El acuerdo busca facilitar el acceso de productos colombianos a mercados europeos de alto valor, beneficiando directamente a comunidades campesinas que han dejado atrás los cultivos de coca para avanzar hacia el desarrollo sostenible y la construcción de paz.
La jornada fue liderada por la directora de Sustitución de Cultivos de Uso Ilícito, Gloria Miranda, en la Embajada de Colombia en Bélgica.

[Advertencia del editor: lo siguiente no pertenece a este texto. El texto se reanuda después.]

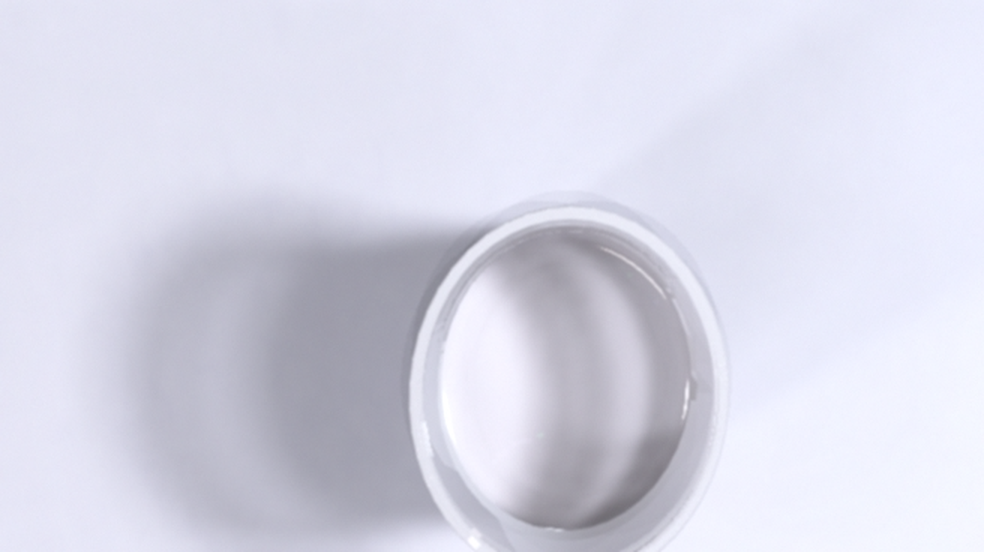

Allí participaron reconocidos chocolateros y distribuidores europeos, quienes destacaron la alta calidad del cacao colombiano.
Uno de los aspectos más valorados fue que el cacao presenta niveles de cadmio cercanos a cero, lo que lo convierte en un producto altamente competitivo frente a las exigentes normas del mercado europeo.
Durante el encuentro también se realizaron catas de café proveniente de Nariño, Putumayo y Cauca, con perfiles de acidez y cuerpo medios, y variedades como Castillo, Caturra y Bourbon Rosado, que recibieron una evaluación positiva por parte de compradores internacionales.
Como símbolo de este avance, se entregaron los llamados ‘Peace Chocolates’ al canciller belga, elaborados con cacao de zonas que han reemplazado economías ilícitas por producción legal.
Este acuerdo busca conectar directamente a empresarios europeos con productores rurales colombianos, generando ingresos dignos y fortaleciendo la paz en territorios históricamente afectados por el conflicto.
Con esta iniciativa, Colombia sigue posicionando sus productos en el mercado internacional y consolidando oportunidades reales para miles de familias campesinas.